Le plastiche biodegradabili

Le plastiche biodegradabili e compostabili sono plastiche che alla fine del ciclo di vita di un manufatto, cioè quando questo diventa un rifiuto, garantiscono la riciclabilità organica certificata nei diversi ambienti (es. compostaggio, digestione anaerobica, suolo), e possono essere degradate da microorganismi presenti nell’acqua, nel diossido di carbonio e nelle biomasse in presenza di condizioni specifiche. La proprietà di essere biodegradabile non dipende perciò dalla fonte di produzione della plastica.

Le plastiche biodegradabili possono impiegate in molti modi. Possono essere schiumate per creare materiali di imballaggio, estruse e stampate a iniezione in macchinari convenzionali modificati. Possono essere usati vari tipi di riempitori come farina di legno, calce, argilla o scarti della carta, che possono essere colorati e usati in differenti granulazioni per modificare l’aspetto esterno del materiale. Possono essere co-iniettate con altre materie plastiche come LDPE, PP e HDPE. Il processo di co-iniezione deposita uno strato sottile di materiale plastico al di sopra della plastica biodegradabile, creando un articolo completamente biodegradabile più economico dei materiali plastici tradizionali, impermeabile e colorato, che somiglia ai materiali plastici convenzionali.

Settori di applicazione

Nati soprattutto allo scopo di ridimensionare l’impatto ambientale di prodotti in plastica nel packaging come sacchetti e involucri, i biopolimeri hanno ampie possibilità di utilizzo in tutti i comparti industriali, non fosse per i costi produttivi che superano quelli delle plastiche derivate dal petrolio.

 

I principali settori di applicazione sono quelli riconducibili alla raccolta differenziata della frazione organica e degli sfalci erbosi (sacchi e sacchetti per l’umido), all’imballaggio e al consumo di articoli monouso per alimenti (piatti, bicchieri, posate, catering), al trasporto di merci (buste per la spesa, sacchi igienici per primo imballo alimentare, bottiglie, flaconi), all’agricoltura (film pacciamanti, vasetti). Inoltre le bioplastiche sono utilizzate per una serie di applicazioni nel settore calzaturiero, automobilistico, delle fibre e dei tessuti non tessuti.

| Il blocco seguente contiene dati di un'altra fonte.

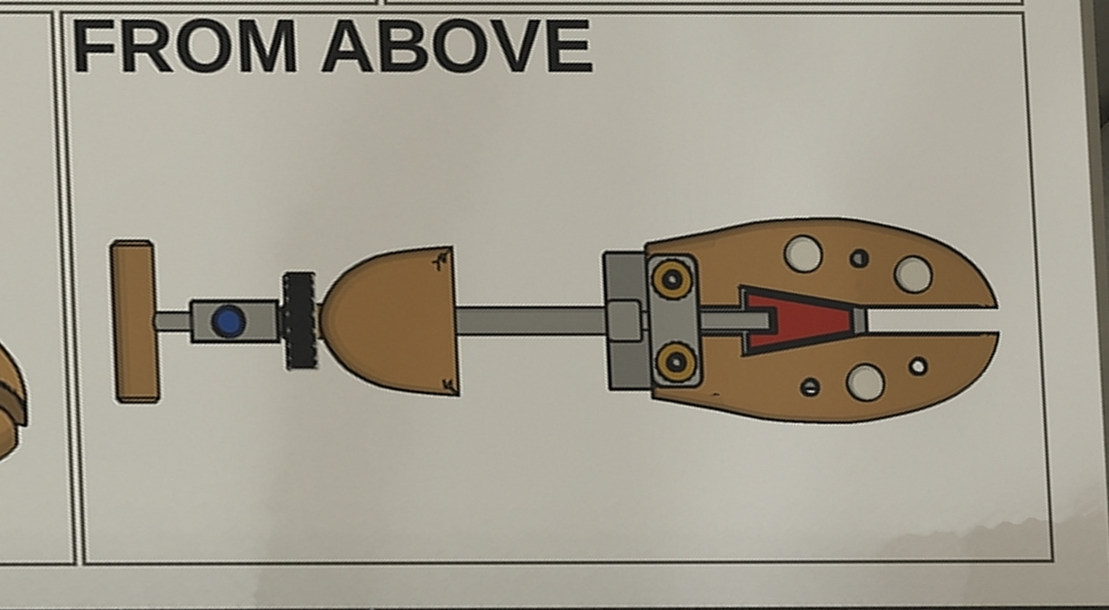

Il mercato delle bioplastiche

Attualmente nel mondo si consumano all’incirca 359 milioni di tonnellate l’anno di prodotti plastici tradizionali, senza considerare le fibre sintetiche (fonte PlasticsEurope). Le bioplastiche rappresentano però ancora una percentuale minima della produzione annuale. La capacità produttiva mondiale di bioplastiche è stata di 2,11 milioni di tonnellate nel 2019 con un incremento approssimativo a 2,43 milioni di tonnellate nel 2024 (fonte European Bioplastics).

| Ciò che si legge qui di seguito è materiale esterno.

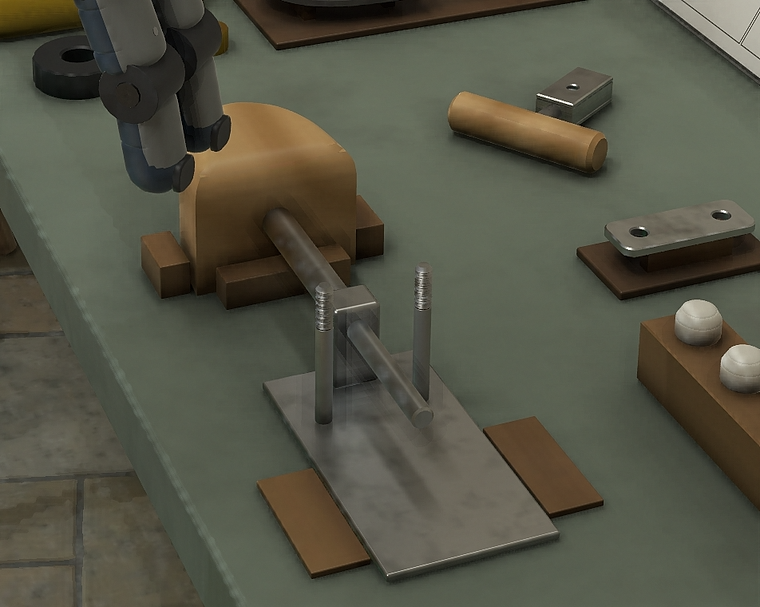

Tuttavia la loro domanda sta crescendo anche grazie al successo della campagna mondiale di sensibilizzazione verso gli effetti del cambiamento climatico che sta accelerando il cambio di paradigma nel mercato delle plastiche. Rispetto ai materiali tradizionali, infatti, l’impatto ambientale delle bioplastiche è assai ridotto perché si abbatte la quantità di CO2 emessa nel processo di produzione. Inoltre la maggior parte di questa famiglia di plastiche è biodegradabile e necessita quindi di tempi ridotti per lo smaltimento. Per questa ragione, recentemente sono state messe in campo dai governi nazionali, dalle istituzioni internazionali e dall’industria della plastica nuove strategie per riciclare e per produrre materiali in maniera ecocompatibile. A fronte dei vantaggi ambientali citati, la produzione su larga scala di biplastiche derivate da materie vegetali pone anche il problema, oggetto di dibattito, di dover adibire a determinate coltivazioni enormi porzioni di terreno agricolo, che in questo modo verrebbero sottratto alle colture a scopo alimentare.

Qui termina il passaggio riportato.